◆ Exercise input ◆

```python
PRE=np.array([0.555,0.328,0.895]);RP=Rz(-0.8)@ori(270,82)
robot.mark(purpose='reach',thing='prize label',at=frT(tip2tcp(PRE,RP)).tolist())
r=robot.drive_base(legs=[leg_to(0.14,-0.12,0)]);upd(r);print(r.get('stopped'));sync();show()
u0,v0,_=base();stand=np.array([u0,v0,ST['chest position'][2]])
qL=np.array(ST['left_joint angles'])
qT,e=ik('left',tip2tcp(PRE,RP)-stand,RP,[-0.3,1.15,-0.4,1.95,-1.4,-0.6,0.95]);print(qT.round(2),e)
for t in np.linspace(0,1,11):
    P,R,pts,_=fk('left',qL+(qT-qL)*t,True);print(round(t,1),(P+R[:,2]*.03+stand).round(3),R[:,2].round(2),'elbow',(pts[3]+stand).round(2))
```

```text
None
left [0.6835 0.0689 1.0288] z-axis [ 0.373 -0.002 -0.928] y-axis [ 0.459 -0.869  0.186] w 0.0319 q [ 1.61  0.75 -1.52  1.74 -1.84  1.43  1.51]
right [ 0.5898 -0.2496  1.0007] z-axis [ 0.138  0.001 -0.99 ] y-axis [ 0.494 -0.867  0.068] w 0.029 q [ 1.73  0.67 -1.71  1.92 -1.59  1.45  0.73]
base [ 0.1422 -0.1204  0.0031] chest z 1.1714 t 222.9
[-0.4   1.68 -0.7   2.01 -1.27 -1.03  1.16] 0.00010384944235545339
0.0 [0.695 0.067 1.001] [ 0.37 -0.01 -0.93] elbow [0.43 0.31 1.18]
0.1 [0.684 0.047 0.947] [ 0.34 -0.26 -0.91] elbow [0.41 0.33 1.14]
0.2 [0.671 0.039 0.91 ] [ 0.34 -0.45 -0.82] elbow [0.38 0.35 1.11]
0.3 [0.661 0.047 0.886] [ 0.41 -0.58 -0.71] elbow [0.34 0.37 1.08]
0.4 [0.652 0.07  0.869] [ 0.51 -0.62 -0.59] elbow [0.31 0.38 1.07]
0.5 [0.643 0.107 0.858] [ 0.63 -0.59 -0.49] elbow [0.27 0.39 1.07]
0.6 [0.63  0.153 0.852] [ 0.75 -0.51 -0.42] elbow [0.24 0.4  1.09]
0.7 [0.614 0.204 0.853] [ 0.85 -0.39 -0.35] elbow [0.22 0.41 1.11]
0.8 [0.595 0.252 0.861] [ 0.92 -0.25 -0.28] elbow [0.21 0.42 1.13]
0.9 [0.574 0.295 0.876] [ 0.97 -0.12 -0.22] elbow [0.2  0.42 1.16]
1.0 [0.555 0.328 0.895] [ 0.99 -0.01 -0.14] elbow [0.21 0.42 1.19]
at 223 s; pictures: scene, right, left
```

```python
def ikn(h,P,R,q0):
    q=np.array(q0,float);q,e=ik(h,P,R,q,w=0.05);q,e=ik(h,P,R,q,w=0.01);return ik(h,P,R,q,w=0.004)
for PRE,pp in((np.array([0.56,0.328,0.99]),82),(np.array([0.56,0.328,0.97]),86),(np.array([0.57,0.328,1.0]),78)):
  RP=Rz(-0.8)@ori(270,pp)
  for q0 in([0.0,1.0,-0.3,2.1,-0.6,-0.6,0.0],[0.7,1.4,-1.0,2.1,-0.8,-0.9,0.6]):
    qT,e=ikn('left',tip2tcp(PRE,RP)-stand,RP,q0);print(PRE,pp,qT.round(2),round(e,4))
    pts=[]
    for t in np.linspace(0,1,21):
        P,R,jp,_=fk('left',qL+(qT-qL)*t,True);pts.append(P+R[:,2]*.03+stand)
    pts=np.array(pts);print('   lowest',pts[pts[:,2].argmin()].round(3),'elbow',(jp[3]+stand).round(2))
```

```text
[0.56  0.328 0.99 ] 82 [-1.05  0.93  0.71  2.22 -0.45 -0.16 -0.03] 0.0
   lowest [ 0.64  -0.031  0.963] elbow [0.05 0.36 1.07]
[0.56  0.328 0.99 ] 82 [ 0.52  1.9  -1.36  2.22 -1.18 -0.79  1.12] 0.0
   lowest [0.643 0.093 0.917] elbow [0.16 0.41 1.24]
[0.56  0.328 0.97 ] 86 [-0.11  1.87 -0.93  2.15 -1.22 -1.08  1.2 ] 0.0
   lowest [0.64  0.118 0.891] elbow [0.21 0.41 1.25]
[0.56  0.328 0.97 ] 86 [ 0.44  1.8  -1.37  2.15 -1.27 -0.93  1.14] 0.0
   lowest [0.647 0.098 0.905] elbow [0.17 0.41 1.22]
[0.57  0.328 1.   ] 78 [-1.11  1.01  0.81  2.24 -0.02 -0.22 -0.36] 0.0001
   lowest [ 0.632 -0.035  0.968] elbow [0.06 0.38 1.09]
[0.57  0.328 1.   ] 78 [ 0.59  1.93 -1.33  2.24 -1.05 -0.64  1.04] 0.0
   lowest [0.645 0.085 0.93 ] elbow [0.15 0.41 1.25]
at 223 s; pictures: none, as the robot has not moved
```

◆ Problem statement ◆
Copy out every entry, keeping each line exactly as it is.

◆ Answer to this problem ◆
```python
PRE=np.array([0.555,0.328,0.895]);RP=Rz(-0.8)@ori(270,82)
robot.mark(purpose='reach',thing='prize label',at=frT(tip2tcp(PRE,RP)).tolist())
r=robot.drive_base(legs=[leg_to(0.14,-0.12,0)]);upd(r);print(r.get('stopped'));sync();show()
u0,v0,_=base();stand=np.array([u0,v0,ST['chest position'][2]])
qL=np.array(ST['left_joint angles'])
qT,e=ik('left',tip2tcp(PRE,RP)-stand,RP,[-0.3,1.15,-0.4,1.95,-1.4,-0.6,0.95]);print(qT.round(2),e)
for t in np.linspace(0,1,11):
    P,R,pts,_=fk('left',qL+(qT-qL)*t,True);print(round(t,1),(P+R[:,2]*.03+stand).round(3),R[:,2].round(2),'elbow',(pts[3]+stand).round(2))
```

```text
None
left [0.6835 0.0689 1.0288] z-axis [ 0.373 -0.002 -0.928] y-axis [ 0.459 -0.869  0.186] w 0.0319 q [ 1.61  0.75 -1.52  1.74 -1.84  1.43  1.51]
right [ 0.5898 -0.2496  1.0007] z-axis [ 0.138  0.001 -0.99 ] y-axis [ 0.494 -0.867  0.068] w 0.029 q [ 1.73  0.67 -1.71  1.92 -1.59  1.45  0.73]
base [ 0.1422 -0.1204  0.0031] chest z 1.1714 t 222.9
[-0.4   1.68 -0.7   2.01 -1.27 -1.03  1.16] 0.00010384944235545339
0.0 [0.695 0.067 1.001] [ 0.37 -0.01 -0.93] elbow [0.43 0.31 1.18]
0.1 [0.684 0.047 0.947] [ 0.34 -0.26 -0.91] elbow [0.41 0.33 1.14]
0.2 [0.671 0.039 0.91 ] [ 0.34 -0.45 -0.82] elbow [0.38 0.35 1.11]
0.3 [0.661 0.047 0.886] [ 0.41 -0.58 -0.71] elbow [0.34 0.37 1.08]
0.4 [0.652 0.07  0.869] [ 0.51 -0.62 -0.59] elbow [0.31 0.38 1.07]
0.5 [0.643 0.107 0.858] [ 0.63 -0.59 -0.49] elbow [0.27 0.39 1.07]
0.6 [0.63  0.153 0.852] [ 0.75 -0.51 -0.42] elbow [0.24 0.4  1.09]
0.7 [0.614 0.204 0.853] [ 0.85 -0.39 -0.35] elbow [0.22 0.41 1.11]
0.8 [0.595 0.252 0.861] [ 0.92 -0.25 -0.28] elbow [0.21 0.42 1.13]
0.9 [0.574 0.295 0.876] [ 0.97 -0.12 -0.22] elbow [0.2  0.42 1.16]
1.0 [0.555 0.328 0.895] [ 0.99 -0.01 -0.14] elbow [0.21 0.42 1.19]
at 223 s; pictures: scene, right, left
```

```python
def ikn(h,P,R,q0):
    q=np.array(q0,float);q,e=ik(h,P,R,q,w=0.05);q,e=ik(h,P,R,q,w=0.01);return ik(h,P,R,q,w=0.004)
for PRE,pp in((np.array([0.56,0.328,0.99]),82),(np.array([0.56,0.328,0.97]),86),(np.array([0.57,0.328,1.0]),78)):
  RP=Rz(-0.8)@ori(270,pp)
  for q0 in([0.0,1.0,-0.3,2.1,-0.6,-0.6,0.0],[0.7,1.4,-1.0,2.1,-0.8,-0.9,0.6]):
    qT,e=ikn('left',tip2tcp(PRE,RP)-stand,RP,q0);print(PRE,pp,qT.round(2),round(e,4))
    pts=[]
    for t in np.linspace(0,1,21):
        P,R,jp,_=fk('left',qL+(qT-qL)*t,True);pts.append(P+R[:,2]*.03+stand)
    pts=np.array(pts);print('   lowest',pts[pts[:,2].argmin()].round(3),'elbow',(jp[3]+stand).round(2))
```

```text
[0.56  0.328 0.99 ] 82 [-1.05  0.93  0.71  2.22 -0.45 -0.16 -0.03] 0.0
   lowest [ 0.64  -0.031  0.963] elbow [0.05 0.36 1.07]
[0.56  0.328 0.99 ] 82 [ 0.52  1.9  -1.36  2.22 -1.18 -0.79  1.12] 0.0
   lowest [0.643 0.093 0.917] elbow [0.16 0.41 1.24]
[0.56  0.328 0.97 ] 86 [-0.11  1.87 -0.93  2.15 -1.22 -1.08  1.2 ] 0.0
   lowest [0.64  0.118 0.891] elbow [0.21 0.41 1.25]
[0.56  0.328 0.97 ] 86 [ 0.44  1.8  -1.37  2.15 -1.27 -0.93  1.14] 0.0
   lowest [0.647 0.098 0.905] elbow [0.17 0.41 1.22]
[0.57  0.328 1.   ] 78 [-1.11  1.01  0.81  2.24 -0.02 -0.22 -0.36] 0.0001
   lowest [ 0.632 -0.035  0.968] elbow [0.06 0.38 1.09]
[0.57  0.328 1.   ] 78 [ 0.59  1.93 -1.33  2.24 -1.05 -0.64  1.04] 0.0
   lowest [0.645 0.085 0.93 ] elbow [0.15 0.41 1.25]
at 223 s; pictures: none, as the robot has not moved
```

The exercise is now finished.